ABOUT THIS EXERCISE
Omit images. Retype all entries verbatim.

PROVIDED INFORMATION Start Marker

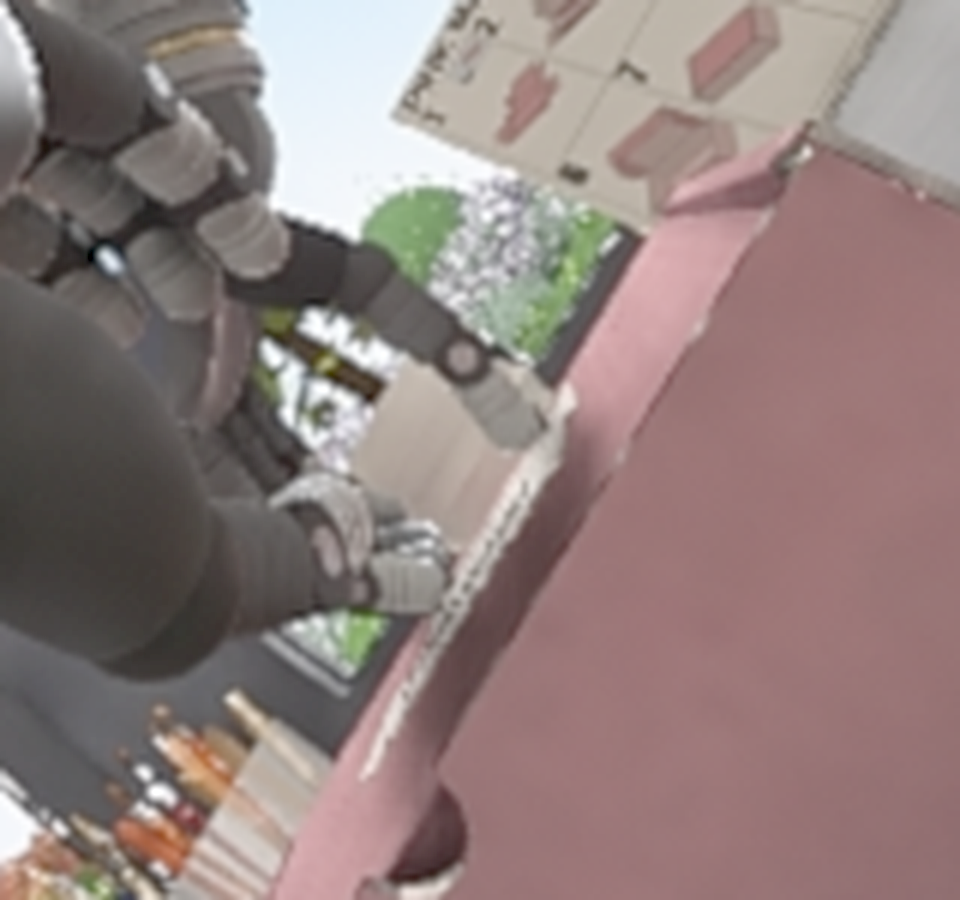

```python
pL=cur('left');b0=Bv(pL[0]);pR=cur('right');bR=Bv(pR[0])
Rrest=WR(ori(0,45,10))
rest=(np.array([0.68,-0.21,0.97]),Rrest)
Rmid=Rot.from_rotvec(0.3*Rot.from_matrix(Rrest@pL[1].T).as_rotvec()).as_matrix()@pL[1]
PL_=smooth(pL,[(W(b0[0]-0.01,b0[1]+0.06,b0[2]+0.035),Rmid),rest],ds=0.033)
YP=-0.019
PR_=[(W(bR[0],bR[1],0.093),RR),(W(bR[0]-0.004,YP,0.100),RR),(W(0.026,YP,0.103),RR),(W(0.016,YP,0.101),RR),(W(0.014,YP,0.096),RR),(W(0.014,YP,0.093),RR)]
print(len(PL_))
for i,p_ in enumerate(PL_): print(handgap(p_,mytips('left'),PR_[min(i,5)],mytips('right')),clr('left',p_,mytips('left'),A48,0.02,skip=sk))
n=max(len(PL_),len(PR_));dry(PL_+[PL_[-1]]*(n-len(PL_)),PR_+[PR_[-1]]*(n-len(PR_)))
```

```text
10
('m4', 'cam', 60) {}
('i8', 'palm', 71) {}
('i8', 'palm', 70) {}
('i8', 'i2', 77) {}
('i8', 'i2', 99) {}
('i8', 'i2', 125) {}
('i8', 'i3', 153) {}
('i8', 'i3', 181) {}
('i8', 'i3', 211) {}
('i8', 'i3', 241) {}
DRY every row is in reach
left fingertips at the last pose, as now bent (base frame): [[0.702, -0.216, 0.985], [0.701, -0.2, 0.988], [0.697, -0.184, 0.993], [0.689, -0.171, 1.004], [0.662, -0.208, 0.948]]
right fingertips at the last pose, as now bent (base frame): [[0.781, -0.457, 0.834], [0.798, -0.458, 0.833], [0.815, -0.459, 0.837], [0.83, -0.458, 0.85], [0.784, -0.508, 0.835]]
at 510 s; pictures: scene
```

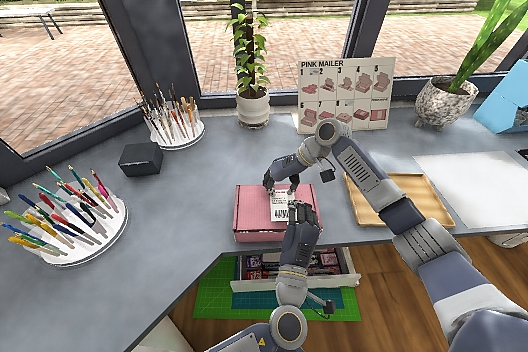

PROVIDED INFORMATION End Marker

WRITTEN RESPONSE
```python
pL=cur('left');b0=Bv(pL[0]);pR=cur('right');bR=Bv(pR[0])
Rrest=WR(ori(0,45,10))
rest=(np.array([0.68,-0.21,0.97]),Rrest)
Rmid=Rot.from_rotvec(0.3*Rot.from_matrix(Rrest@pL[1].T).as_rotvec()).as_matrix()@pL[1]
PL_=smooth(pL,[(W(b0[0]-0.01,b0[1]+0.06,b0[2]+0.035),Rmid),rest],ds=0.033)
YP=-0.019
PR_=[(W(bR[0],bR[1],0.093),RR),(W(bR[0]-0.004,YP,0.100),RR),(W(0.026,YP,0.103),RR),(W(0.016,YP,0.101),RR),(W(0.014,YP,0.096),RR),(W(0.014,YP,0.093),RR)]
print(len(PL_))
for i,p_ in enumerate(PL_): print(handgap(p_,mytips('left'),PR_[min(i,5)],mytips('right')),clr('left',p_,mytips('left'),A48,0.02,skip=sk))
n=max(len(PL_),len(PR_));dry(PL_+[PL_[-1]]*(n-len(PL_)),PR_+[PR_[-1]]*(n-len(PR_)))
```

```text
10
('m4', 'cam', 60) {}
('i8', 'palm', 71) {}
('i8', 'palm', 70) {}
('i8', 'i2', 77) {}
('i8', 'i2', 99) {}
('i8', 'i2', 125) {}
('i8', 'i3', 153) {}
('i8', 'i3', 181) {}
('i8', 'i3', 211) {}
('i8', 'i3', 241) {}
DRY every row is in reach
left fingertips at the last pose, as now bent (base frame): [[0.702, -0.216, 0.985], [0.701, -0.2, 0.988], [0.697, -0.184, 0.993], [0.689, -0.171, 1.004], [0.662, -0.208, 0.948]]
right fingertips at the last pose, as now bent (base frame): [[0.781, -0.457, 0.834], [0.798, -0.458, 0.833], [0.815, -0.459, 0.837], [0.83, -0.458, 0.85], [0.784, -0.508, 0.835]]
at 510 s; pictures: scene
```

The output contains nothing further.